Pernyataan tersebut disampaikan, terkait informasi yang beredar bahwa Prita akan dieksekusi oleh Jaksa Penuntut Umum (JPU) paskakeluarnya putusan dari Mahkamah Agung. Ia berharap, penyelesaiakan kasus tersebut bisa dilakukan dengan cara musyawarah. Bukan dengan mengeksekusi dirinya secara paksa.
"Saya akan mengikuti proses hukum termasuk bila nanti di panggil Kejari. Tapi, tidak dengan membawa secara paksa," katanya.
Jaksa Penuntut Umum dari Kejaksaan Negeri Tangerang Riyadi secara terpisah menjelaskan, sampai saat ini belum menerima salinan putusan dalam kasus Prita Mulyasari dari Mahkamah Agung.

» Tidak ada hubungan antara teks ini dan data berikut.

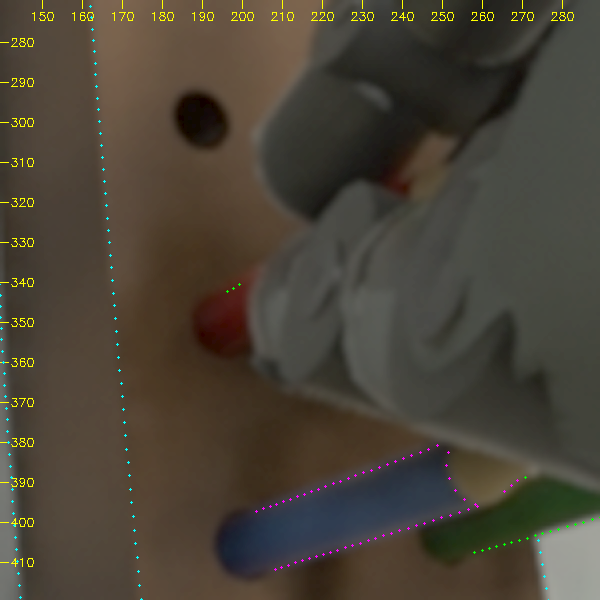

Menurut Riyadi, jika salinan putusan dari MA itu diterima, berarti ada perintah untuk melaksanakan hukuman bagi prita termasuk melaksanakan eksekusi.
Mahkamah Agung telah mengabulkan kasasi JPU atas putusan Pengadilan Negeri Tangerang yang memvonis bebas Prita atas kasus pencemaran nama baik RS Omni, pada tahun 2009. Sebelumnya, JPU mengajukan tuntuan enam bulan penjara bagi Prita dan membayar denda Rp 204 juta. Vonis tersebut dijatuhkan manjelis hakim yang diketuai Zaharuddin Utama dengan anggota Salman Luthan dan Imam Harjadi, pada 30 Juni 2011.